За десятки же верст от главного узла «златоносного места» поднимались вверх по Бие новые беглецы. Гребли шибко, сторожливо щуря глаза, и острым взглядом охватывали речную даль и берега. На заре высадились у нагорного глухого поселка. Дрожа от усталости и радостного возбуждения, поднялись каменистой тропой на зеленое яркое взгорье, каких много по веселой реке Бие.
Дело о девках
В Орехове баб зовут по именам мужей: Мареиха, Сергеиха, Петреиха… Ореховские мужики, как и многие другие, бывают дома — случаются такие года — как желанные гости. Конечно, потому на ба́бье, вдовье при живом муже житье ложится имя мужа, как на главу семейства.

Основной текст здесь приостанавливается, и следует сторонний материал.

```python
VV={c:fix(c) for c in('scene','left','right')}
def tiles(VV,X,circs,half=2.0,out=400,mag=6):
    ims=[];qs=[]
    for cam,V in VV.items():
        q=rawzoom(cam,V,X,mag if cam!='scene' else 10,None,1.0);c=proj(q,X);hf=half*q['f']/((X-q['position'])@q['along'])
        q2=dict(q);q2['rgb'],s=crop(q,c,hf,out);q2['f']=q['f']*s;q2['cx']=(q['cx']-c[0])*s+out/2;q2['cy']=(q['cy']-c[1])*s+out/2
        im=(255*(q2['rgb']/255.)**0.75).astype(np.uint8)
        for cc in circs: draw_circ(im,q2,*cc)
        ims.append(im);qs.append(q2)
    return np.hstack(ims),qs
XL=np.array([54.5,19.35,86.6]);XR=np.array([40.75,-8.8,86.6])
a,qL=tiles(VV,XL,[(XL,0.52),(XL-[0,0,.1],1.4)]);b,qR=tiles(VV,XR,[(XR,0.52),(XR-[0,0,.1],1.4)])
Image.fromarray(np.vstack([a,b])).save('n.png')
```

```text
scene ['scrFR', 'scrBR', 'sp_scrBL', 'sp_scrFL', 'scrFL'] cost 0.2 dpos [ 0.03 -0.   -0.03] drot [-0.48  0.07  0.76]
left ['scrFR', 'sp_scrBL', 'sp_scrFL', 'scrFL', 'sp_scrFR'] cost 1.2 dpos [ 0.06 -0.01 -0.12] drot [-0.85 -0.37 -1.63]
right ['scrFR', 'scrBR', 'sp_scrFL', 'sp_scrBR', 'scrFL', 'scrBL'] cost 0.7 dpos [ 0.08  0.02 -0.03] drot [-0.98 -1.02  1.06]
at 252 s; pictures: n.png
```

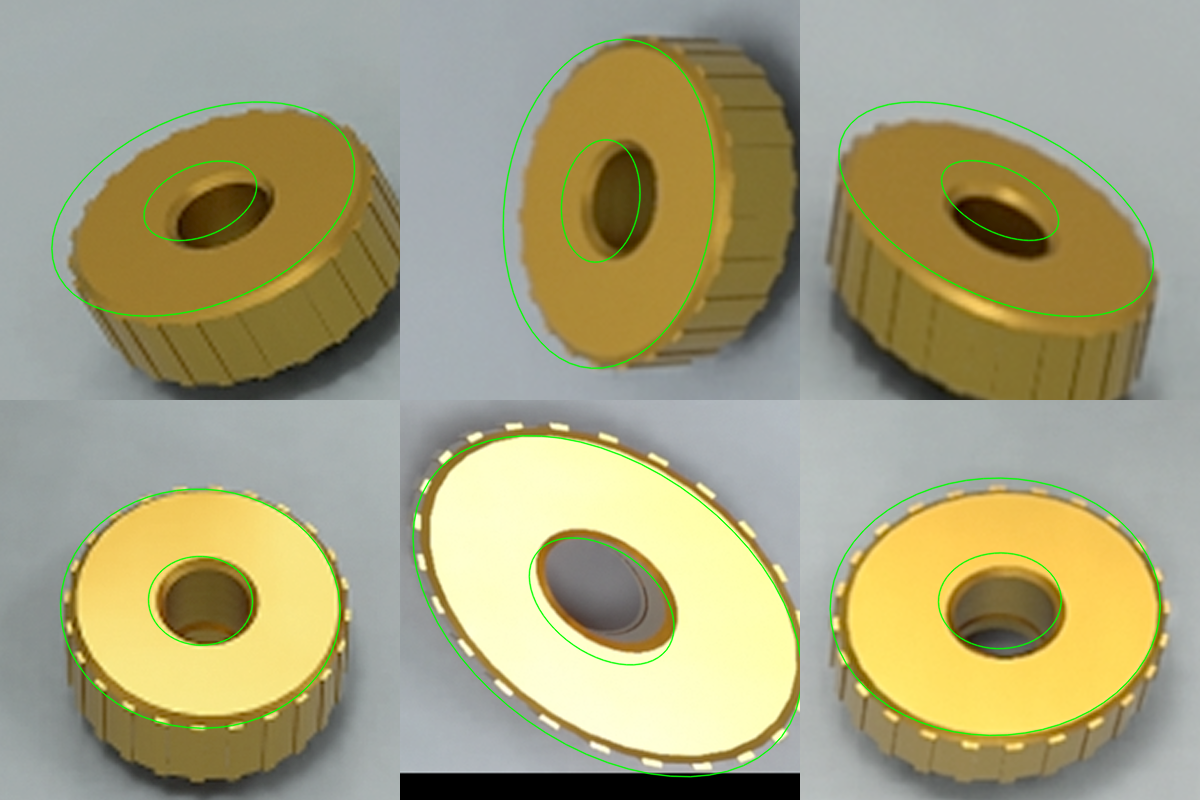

Мареиха просыпалась всегда раным-рано. Спешно ополаскивала сморщенное лицо из глиняной носатки, что висела возле крыльца, торопливо крестила давно высохшую на мужичьей работе грудь и шла на сеновал будить девок.
Она ударила жилистым локтем в скрипучую дверь и крикнула:
— Ну-ка-ась! Девки! Вставайте!
За дверью не отозвались. Спали, видно, девки крепко. Мареиха, осердясь, забила кулаками в дверь:
— Вот подлые, прости господи. Вста-ва-ать, чертовки!
Сонный Ксюткин голос протянул сквозь зевок:
— Ну-ну-у… Не реви-и… А-а-а…
— Вставай, ленивушша! Я пойду корове пойла дам. А ты пойди квашню помеси.
Ксюта вяло подняла с пахучего сена свое отяжелевшее тело. Крепко спала, без снов, и просыпаться было все труднее — так бы вот лежала долго, закинув руки на мягком сене, и смотрела бы на голубой клок неба в оконце на крыше, но мать, неугомонная, придет и стащит еще с лесенки.
— Он, ой, — торопливо шепнула Ксюта, разглаживая расползшиеся вширь бока. С сожалеющим вздохом оглядела себя: живот стал тугой, как кочан осенний, выпятился вперед, вздуло груди, а вчера в ручье солнечном видела Ксюта отражение своего лица с отекшими щеками и поблекшим румянцем. Глядя на свой высокий живот, прошептала раздумчиво:
— Видно, парня рожу.
Она совестилась матери и потому с утра туго-натуго обертывала вокруг себя полотенце, морщась от боли и жалобно охая. Но крепче всего Ксюту тревожила мысль: вдруг поп приедет скоро. Ездят больше попы из Бийска, горластые, жадные до сборов. И страшнее всего — за «грех» заставят деньги платить. А откуда их возьмешь, деньги-то? Только бы поп дольше не приехал.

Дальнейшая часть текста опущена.